Chciałam uprząść grubszą nitkę z pieknego merynosa z jedwabiem, nie udało się. Wyszło bardzo cienko, do aż 500 metrów po podwojeniu nitki, nada się tylko na zwiewna chustkę, bardzo delikatną i elegancką w dotyku.

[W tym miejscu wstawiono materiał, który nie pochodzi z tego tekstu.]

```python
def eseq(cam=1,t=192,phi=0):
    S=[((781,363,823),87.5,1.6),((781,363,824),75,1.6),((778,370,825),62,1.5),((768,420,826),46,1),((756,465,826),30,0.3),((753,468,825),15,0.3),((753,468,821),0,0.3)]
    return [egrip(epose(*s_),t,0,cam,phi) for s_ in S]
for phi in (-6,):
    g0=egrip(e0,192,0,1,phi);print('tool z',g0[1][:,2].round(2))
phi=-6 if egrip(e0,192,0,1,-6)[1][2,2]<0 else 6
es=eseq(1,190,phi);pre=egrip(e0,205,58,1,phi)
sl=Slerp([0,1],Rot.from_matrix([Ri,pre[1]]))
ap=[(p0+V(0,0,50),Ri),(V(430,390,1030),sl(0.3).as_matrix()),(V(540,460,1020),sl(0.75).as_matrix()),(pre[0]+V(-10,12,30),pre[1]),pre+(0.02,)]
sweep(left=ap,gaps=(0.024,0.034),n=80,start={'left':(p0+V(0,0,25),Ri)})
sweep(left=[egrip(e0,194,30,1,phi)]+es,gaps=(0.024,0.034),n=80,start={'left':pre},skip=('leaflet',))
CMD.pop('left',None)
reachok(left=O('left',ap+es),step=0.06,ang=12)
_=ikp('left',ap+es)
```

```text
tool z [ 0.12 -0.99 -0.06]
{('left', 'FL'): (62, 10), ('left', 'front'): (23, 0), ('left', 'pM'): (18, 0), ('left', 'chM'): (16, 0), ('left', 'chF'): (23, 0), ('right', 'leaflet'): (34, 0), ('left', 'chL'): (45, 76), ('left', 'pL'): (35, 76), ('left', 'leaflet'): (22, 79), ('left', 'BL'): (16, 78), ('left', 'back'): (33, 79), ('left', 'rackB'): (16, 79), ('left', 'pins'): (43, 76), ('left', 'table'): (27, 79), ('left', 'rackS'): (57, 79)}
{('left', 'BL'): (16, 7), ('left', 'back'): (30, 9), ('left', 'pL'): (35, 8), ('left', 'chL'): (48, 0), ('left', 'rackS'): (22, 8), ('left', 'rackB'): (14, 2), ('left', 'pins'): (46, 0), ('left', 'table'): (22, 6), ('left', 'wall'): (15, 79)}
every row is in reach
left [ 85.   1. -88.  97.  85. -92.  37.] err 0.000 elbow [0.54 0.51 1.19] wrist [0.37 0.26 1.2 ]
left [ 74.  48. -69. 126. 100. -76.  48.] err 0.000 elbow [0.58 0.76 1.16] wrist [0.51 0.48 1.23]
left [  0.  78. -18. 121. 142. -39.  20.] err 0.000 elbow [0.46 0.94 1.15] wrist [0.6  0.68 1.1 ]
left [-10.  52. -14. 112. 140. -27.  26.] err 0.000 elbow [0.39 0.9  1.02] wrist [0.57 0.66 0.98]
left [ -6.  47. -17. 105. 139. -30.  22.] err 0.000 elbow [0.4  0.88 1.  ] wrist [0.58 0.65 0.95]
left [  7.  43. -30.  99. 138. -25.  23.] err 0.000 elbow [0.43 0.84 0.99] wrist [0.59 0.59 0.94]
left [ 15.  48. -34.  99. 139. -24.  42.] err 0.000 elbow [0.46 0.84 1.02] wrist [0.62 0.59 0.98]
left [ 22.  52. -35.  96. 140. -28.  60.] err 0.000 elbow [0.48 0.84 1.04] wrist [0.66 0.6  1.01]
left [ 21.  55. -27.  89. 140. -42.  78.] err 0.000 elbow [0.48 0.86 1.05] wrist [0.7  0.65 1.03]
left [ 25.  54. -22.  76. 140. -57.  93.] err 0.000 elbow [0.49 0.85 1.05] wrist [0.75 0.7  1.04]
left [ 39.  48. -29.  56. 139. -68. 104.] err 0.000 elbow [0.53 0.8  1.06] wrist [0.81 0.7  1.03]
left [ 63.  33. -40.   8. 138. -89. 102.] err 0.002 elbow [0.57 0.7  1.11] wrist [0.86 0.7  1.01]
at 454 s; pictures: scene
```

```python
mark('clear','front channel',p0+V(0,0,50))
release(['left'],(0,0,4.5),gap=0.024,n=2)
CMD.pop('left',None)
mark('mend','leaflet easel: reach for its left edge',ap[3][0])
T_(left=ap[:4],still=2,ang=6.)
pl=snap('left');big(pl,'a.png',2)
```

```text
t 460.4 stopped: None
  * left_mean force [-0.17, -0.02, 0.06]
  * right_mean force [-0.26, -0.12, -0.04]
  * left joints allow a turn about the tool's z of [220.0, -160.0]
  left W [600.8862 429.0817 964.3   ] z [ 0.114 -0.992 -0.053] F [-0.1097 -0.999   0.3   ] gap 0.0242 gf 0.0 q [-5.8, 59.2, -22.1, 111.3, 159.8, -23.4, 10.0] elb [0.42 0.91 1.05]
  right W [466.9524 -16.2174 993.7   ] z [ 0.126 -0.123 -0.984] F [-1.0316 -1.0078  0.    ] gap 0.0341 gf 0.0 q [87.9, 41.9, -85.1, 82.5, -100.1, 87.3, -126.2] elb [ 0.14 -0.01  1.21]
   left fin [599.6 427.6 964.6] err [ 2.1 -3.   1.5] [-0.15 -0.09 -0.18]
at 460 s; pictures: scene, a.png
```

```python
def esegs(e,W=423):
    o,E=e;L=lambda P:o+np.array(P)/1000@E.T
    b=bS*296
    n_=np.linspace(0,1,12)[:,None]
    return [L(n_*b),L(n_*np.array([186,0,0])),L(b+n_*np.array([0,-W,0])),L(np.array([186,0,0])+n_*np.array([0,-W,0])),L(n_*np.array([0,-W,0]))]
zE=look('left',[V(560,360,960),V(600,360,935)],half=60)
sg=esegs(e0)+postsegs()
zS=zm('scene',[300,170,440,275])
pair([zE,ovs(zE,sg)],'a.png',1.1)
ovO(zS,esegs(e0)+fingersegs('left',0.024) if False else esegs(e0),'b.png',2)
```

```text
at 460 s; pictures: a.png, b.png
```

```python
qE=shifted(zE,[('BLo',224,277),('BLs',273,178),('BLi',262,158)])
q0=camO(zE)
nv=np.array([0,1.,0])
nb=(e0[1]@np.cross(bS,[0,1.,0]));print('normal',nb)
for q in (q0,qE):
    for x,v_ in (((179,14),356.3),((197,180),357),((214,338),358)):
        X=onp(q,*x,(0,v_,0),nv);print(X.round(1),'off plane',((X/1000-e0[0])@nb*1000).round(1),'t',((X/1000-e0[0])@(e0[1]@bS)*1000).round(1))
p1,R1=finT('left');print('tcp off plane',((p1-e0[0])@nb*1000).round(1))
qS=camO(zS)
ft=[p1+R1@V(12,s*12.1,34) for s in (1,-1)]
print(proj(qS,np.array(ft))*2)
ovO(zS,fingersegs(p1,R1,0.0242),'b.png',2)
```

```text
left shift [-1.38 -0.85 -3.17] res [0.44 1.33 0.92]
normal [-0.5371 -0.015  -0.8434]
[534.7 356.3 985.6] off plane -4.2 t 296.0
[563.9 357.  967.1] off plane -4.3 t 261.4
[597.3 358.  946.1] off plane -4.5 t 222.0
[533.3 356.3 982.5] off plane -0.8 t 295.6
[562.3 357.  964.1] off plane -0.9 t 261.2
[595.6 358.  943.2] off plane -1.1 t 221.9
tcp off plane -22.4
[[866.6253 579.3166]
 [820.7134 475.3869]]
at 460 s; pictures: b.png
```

Przy okazji przekonałam sie, że przędzenie jest trudniejsze od dziergania, po miesiącu przerwy nie mogłam sobie dać z tą czesanką rady, ciągle mi się rwała..... palce zapomniały..... a wszak nie przęde całe życie, ale tak przyzwoicie to wychodzi mi to dopiero od roku.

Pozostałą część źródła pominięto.